Last week we started 2025 in exactly the right way. We spent the afternoon praying together for our church, our city, our country and our world. It was, as far as I can remember, the best-attended prayer meeting we’ve ever had, and it’s been a long time since I’ve been so encouraged by you. So I wanted to thank you for that.

Last Sunday morning we prepared for that meeting by spending our time in 2 Corinthians 1.11, talking about what happens when we pray together. We saw that when we pray together, God answers; when we pray together, we learn to pray; when we pray together, we see bigger; and finally, when we pray together, God is glorified. As Paul says, when God answers the prayers of many, it gives many the opportunity to thank God for his answer.

But there was one thing we didn’t address last week, that I want to address today. And that is this simple question: What happens when God says no?

I don’t want to be manipulative with this message, so I want to put all my cards out on the table. A couple of months ago, we knew we were going to have a prayer service on January 5th, and we knew we were going to be starting the gospel of Mark on the 19th. That left January 12th open for something else. So back in November, we were already talking about the possibility of addressing this subject today—and that is, what happens if our building project doesn’t go through?

The project isn’t over—we’ll tell you more this afternoon—but I don’t think it’s a surprise to anyone that the project isn’t going to happen exactly in the way that we thought it would. God has been really good to us. When I was in the U.S. I talked to the head fundraiser for a major Bible translation company, and he was astonished that we were able to raise so much money in such a short time, especially given that most of it came from within the church. It’s an incredible achievement.
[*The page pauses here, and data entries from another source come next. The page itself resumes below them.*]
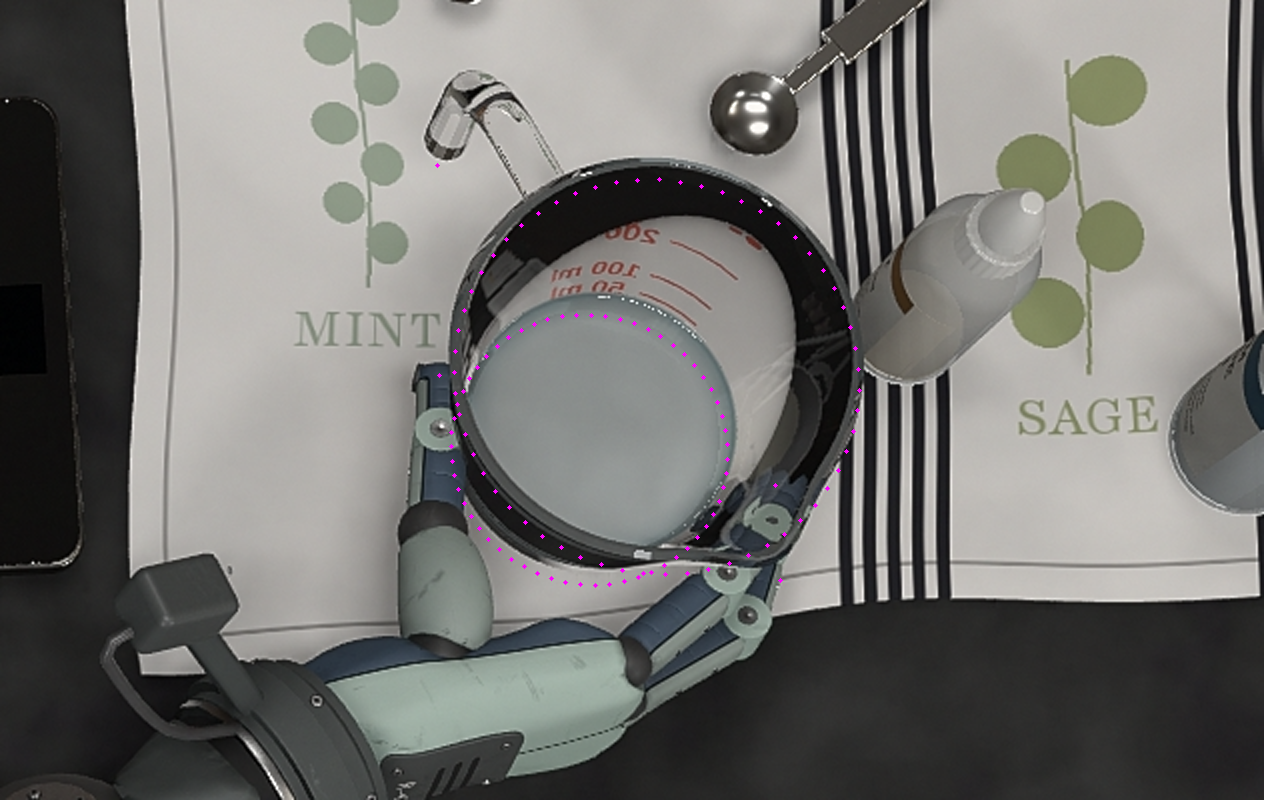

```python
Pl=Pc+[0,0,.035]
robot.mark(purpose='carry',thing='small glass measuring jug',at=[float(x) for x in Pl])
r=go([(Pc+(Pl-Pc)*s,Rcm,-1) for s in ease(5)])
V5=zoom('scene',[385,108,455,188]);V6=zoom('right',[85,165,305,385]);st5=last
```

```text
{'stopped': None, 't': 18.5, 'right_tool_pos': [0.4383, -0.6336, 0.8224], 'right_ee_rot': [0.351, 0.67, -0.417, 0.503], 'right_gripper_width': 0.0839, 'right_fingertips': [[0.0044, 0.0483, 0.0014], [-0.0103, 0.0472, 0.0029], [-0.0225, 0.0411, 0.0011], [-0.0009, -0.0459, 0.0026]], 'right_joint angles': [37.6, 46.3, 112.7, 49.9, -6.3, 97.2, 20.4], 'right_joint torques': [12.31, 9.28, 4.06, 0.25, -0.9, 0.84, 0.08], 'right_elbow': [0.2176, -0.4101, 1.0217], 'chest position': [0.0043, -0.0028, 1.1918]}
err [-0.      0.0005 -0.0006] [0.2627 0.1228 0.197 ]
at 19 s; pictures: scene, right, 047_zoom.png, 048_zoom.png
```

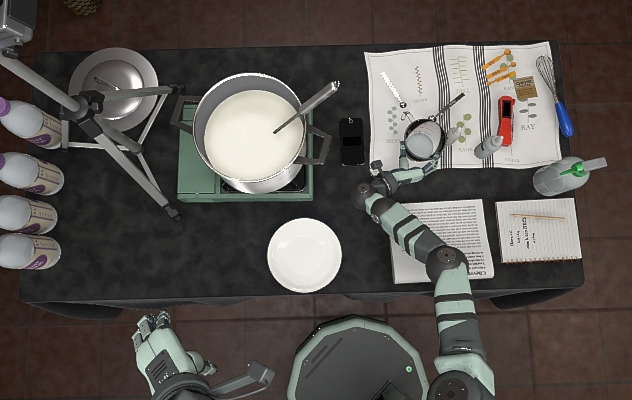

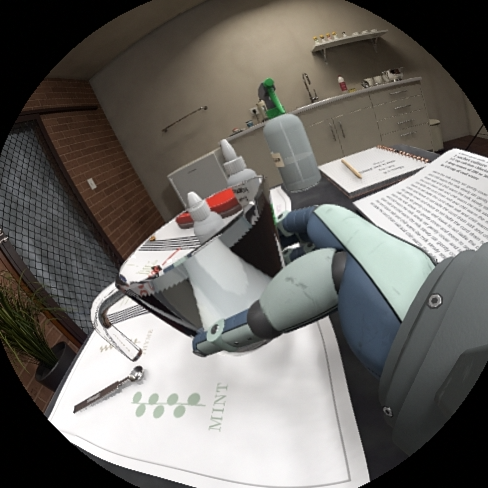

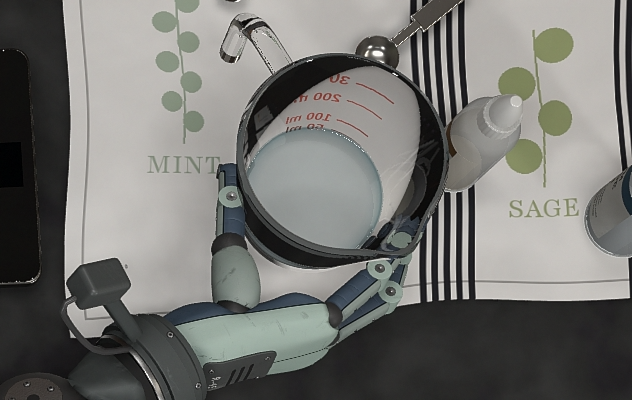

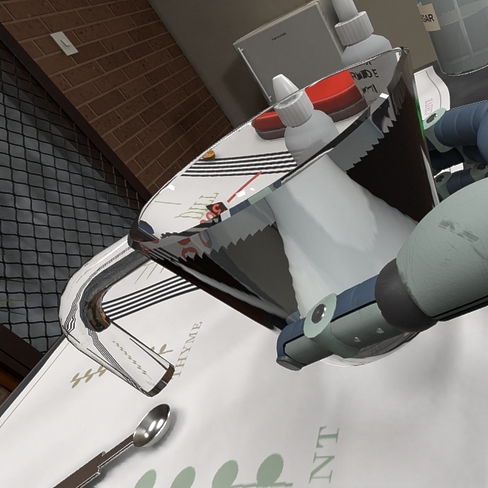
But it still wasn’t enough to make the target we needed to hit in December. So it’s not over, but it’s not going to happen exactly like we thought or hoped.

Now there are two ways we could handle this. The first way would be to speak in very pragmatic terms. I know a lot of pastors who have tried to purchasing buildings in much easier places than Paris, and it’s almost never a straight line—most of the time, they try for one place, it doesn’t work, and they try for another, and it doesn’t work, and it’s a roller coaster until finally they have all their ducks in a row. And often that roller coaster takes many years to come to an end. So on the one hand, the fact that things didn’t go exactly how we were hoping is completely normal, and no reason to be discouraged.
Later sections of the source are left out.